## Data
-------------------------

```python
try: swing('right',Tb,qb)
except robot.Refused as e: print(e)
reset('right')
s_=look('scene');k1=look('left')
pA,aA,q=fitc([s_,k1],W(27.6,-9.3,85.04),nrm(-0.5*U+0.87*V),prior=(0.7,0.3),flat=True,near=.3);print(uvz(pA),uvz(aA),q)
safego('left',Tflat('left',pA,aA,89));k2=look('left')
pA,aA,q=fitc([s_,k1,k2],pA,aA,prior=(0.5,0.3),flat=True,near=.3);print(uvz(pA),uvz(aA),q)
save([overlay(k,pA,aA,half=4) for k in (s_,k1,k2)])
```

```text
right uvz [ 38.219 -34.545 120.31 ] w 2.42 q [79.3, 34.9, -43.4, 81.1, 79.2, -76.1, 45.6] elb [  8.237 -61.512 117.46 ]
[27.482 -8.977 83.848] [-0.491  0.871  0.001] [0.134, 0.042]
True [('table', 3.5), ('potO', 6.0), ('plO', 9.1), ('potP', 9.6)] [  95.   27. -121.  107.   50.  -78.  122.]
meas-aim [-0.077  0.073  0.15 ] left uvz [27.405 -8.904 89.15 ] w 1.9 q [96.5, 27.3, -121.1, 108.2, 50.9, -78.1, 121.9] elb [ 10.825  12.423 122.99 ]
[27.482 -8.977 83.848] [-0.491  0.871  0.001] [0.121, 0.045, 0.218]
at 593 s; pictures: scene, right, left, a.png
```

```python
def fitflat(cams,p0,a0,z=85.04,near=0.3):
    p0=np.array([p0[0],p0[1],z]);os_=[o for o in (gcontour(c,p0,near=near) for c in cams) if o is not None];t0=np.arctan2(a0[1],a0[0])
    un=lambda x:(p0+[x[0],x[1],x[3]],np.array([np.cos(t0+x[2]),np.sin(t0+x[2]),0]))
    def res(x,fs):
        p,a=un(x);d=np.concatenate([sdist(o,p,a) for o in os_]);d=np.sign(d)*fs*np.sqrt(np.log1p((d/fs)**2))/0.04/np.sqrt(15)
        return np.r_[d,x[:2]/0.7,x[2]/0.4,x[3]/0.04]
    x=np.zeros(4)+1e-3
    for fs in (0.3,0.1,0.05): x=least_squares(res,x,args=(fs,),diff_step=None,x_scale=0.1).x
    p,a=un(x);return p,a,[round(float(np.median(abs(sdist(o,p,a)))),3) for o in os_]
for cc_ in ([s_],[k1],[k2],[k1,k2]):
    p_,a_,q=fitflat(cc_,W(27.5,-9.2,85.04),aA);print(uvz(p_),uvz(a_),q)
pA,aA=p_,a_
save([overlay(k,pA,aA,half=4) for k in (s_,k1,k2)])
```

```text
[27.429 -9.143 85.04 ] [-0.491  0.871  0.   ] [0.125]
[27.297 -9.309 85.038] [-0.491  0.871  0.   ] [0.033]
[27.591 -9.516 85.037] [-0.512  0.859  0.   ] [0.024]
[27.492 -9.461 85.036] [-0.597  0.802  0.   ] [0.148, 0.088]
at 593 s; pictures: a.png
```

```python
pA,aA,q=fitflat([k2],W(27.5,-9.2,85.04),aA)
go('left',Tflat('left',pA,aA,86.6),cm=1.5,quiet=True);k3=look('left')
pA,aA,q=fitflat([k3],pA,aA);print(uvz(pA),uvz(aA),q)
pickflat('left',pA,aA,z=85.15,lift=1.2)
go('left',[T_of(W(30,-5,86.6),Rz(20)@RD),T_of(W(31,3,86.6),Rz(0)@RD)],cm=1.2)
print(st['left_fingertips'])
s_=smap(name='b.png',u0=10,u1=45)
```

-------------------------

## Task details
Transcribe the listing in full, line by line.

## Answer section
```python
try: swing('right',Tb,qb)
except robot.Refused as e: print(e)
reset('right')
s_=look('scene');k1=look('left')
pA,aA,q=fitc([s_,k1],W(27.6,-9.3,85.04),nrm(-0.5*U+0.87*V),prior=(0.7,0.3),flat=True,near=.3);print(uvz(pA),uvz(aA),q)
safego('left',Tflat('left',pA,aA,89));k2=look('left')
pA,aA,q=fitc([s_,k1,k2],pA,aA,prior=(0.5,0.3),flat=True,near=.3);print(uvz(pA),uvz(aA),q)
save([overlay(k,pA,aA,half=4) for k in (s_,k1,k2)])
```

```text
right uvz [ 38.219 -34.545 120.31 ] w 2.42 q [79.3, 34.9, -43.4, 81.1, 79.2, -76.1, 45.6] elb [  8.237 -61.512 117.46 ]
[27.482 -8.977 83.848] [-0.491  0.871  0.001] [0.134, 0.042]
True [('table', 3.5), ('potO', 6.0), ('plO', 9.1), ('potP', 9.6)] [  95.   27. -121.  107.   50.  -78.  122.]
meas-aim [-0.077  0.073  0.15 ] left uvz [27.405 -8.904 89.15 ] w 1.9 q [96.5, 27.3, -121.1, 108.2, 50.9, -78.1, 121.9] elb [ 10.825  12.423 122.99 ]
[27.482 -8.977 83.848] [-0.491  0.871  0.001] [0.121, 0.045, 0.218]
at 593 s; pictures: scene, right, left, a.png
```

```python
def fitflat(cams,p0,a0,z=85.04,near=0.3):
    p0=np.array([p0[0],p0[1],z]);os_=[o for o in (gcontour(c,p0,near=near) for c in cams) if o is not None];t0=np.arctan2(a0[1],a0[0])
    un=lambda x:(p0+[x[0],x[1],x[3]],np.array([np.cos(t0+x[2]),np.sin(t0+x[2]),0]))
    def res(x,fs):
        p,a=un(x);d=np.concatenate([sdist(o,p,a) for o in os_]);d=np.sign(d)*fs*np.sqrt(np.log1p((d/fs)**2))/0.04/np.sqrt(15)
        return np.r_[d,x[:2]/0.7,x[2]/0.4,x[3]/0.04]
    x=np.zeros(4)+1e-3
    for fs in (0.3,0.1,0.05): x=least_squares(res,x,args=(fs,),diff_step=None,x_scale=0.1).x
    p,a=un(x);return p,a,[round(float(np.median(abs(sdist(o,p,a)))),3) for o in os_]
for cc_ in ([s_],[k1],[k2],[k1,k2]):
    p_,a_,q=fitflat(cc_,W(27.5,-9.2,85.04),aA);print(uvz(p_),uvz(a_),q)
pA,aA=p_,a_
save([overlay(k,pA,aA,half=4) for k in (s_,k1,k2)])
```

```text
[27.429 -9.143 85.04 ] [-0.491  0.871  0.   ] [0.125]
[27.297 -9.309 85.038] [-0.491  0.871  0.   ] [0.033]
[27.591 -9.516 85.037] [-0.512  0.859  0.   ] [0.024]
[27.492 -9.461 85.036] [-0.597  0.802  0.   ] [0.148, 0.088]
at 593 s; pictures: a.png
```

```python
pA,aA,q=fitflat([k2],W(27.5,-9.2,85.04),aA)
go('left',Tflat('left',pA,aA,86.6),cm=1.5,quiet=True);k3=look('left')
pA,aA,q=fitflat([k3],pA,aA);print(uvz(pA),uvz(aA),q)
pickflat('left',pA,aA,z=85.15,lift=1.2)
go('left',[T_of(W(30,-5,86.6),Rz(20)@RD),T_of(W(31,3,86.6),Rz(0)@RD)],cm=1.2)
print(st['left_fingertips'])
s_=smap(name='b.png',u0=10,u1=45)
```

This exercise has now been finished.